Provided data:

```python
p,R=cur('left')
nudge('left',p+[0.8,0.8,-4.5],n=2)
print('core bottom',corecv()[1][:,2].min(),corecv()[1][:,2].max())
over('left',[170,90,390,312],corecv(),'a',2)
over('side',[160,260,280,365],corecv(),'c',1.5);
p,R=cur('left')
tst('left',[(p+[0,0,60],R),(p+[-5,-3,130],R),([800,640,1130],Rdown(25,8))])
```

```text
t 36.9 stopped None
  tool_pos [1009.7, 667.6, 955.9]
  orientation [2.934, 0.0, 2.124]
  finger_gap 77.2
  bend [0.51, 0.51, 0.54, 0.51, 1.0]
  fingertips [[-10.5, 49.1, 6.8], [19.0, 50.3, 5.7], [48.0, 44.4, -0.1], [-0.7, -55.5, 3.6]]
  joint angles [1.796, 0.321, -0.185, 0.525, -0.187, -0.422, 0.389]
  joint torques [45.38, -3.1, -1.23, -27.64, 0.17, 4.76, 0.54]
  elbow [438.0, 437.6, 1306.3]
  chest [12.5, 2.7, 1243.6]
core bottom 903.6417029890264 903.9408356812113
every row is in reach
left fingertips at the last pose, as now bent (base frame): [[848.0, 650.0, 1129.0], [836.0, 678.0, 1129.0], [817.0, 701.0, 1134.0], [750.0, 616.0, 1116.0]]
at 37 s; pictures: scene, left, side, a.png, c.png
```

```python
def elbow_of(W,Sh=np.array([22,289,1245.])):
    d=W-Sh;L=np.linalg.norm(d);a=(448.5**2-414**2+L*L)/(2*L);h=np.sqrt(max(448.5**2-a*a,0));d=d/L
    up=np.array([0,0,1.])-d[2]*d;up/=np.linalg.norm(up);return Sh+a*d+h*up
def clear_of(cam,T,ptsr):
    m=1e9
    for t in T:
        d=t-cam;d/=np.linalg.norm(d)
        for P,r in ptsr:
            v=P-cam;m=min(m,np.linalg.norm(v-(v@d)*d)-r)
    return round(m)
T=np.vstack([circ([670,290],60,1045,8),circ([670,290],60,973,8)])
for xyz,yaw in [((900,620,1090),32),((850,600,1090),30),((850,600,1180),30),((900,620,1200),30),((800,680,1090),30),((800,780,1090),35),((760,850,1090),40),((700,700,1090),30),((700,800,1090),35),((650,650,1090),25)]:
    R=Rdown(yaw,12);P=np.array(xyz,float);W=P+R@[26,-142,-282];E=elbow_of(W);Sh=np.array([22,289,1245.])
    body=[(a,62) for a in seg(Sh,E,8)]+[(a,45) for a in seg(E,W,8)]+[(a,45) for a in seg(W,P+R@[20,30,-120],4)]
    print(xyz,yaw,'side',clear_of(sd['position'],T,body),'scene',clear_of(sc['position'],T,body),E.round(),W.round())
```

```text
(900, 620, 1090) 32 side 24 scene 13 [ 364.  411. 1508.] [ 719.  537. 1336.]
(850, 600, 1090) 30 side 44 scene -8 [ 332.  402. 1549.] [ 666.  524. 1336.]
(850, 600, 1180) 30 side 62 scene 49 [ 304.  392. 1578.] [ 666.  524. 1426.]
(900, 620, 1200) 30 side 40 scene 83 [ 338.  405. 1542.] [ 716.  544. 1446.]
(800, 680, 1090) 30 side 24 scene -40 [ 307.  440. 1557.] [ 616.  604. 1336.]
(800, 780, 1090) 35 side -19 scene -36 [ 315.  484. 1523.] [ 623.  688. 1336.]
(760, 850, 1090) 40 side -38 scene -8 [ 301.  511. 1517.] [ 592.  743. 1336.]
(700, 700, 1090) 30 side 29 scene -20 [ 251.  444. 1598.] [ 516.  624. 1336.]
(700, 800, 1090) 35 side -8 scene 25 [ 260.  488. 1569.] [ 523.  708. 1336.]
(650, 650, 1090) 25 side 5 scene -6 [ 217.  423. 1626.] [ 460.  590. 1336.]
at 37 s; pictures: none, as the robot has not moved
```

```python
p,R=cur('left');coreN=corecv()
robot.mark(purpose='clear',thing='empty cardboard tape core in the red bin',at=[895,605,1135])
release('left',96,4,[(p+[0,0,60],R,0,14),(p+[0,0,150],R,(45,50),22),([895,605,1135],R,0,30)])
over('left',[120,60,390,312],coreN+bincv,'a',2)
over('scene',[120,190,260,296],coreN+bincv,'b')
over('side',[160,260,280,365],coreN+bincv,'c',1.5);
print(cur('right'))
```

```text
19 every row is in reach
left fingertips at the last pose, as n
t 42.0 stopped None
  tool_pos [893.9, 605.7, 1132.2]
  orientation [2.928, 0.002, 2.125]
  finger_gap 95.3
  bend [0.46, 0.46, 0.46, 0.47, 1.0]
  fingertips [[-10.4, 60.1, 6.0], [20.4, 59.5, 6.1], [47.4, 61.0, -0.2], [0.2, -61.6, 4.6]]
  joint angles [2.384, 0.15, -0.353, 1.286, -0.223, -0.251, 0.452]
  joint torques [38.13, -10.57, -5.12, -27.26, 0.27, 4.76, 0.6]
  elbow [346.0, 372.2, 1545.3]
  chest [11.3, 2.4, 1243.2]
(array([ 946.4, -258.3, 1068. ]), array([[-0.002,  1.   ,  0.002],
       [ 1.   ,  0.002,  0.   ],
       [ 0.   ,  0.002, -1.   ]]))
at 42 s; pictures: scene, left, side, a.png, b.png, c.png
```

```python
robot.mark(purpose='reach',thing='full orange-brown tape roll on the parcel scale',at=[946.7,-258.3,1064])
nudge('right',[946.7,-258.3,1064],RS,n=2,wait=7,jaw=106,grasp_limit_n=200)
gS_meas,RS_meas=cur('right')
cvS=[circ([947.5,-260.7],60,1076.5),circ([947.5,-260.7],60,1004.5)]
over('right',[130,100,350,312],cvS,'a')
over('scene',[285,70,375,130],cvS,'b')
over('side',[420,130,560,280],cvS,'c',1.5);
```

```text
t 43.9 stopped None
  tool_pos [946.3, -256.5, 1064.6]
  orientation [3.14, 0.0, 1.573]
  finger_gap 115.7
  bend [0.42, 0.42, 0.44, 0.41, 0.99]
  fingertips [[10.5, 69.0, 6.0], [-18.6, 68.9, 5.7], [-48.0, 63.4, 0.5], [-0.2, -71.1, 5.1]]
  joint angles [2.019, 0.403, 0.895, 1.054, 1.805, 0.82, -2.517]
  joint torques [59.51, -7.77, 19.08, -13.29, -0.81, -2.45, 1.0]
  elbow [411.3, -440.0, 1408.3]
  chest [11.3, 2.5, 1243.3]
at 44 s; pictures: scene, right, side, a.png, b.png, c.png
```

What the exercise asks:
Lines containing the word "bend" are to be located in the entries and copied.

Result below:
  bend [0.51, 0.51, 0.54, 0.51, 1.0]
  bend [0.46, 0.46, 0.46, 0.47, 1.0]
  bend [0.42, 0.42, 0.44, 0.41, 0.99]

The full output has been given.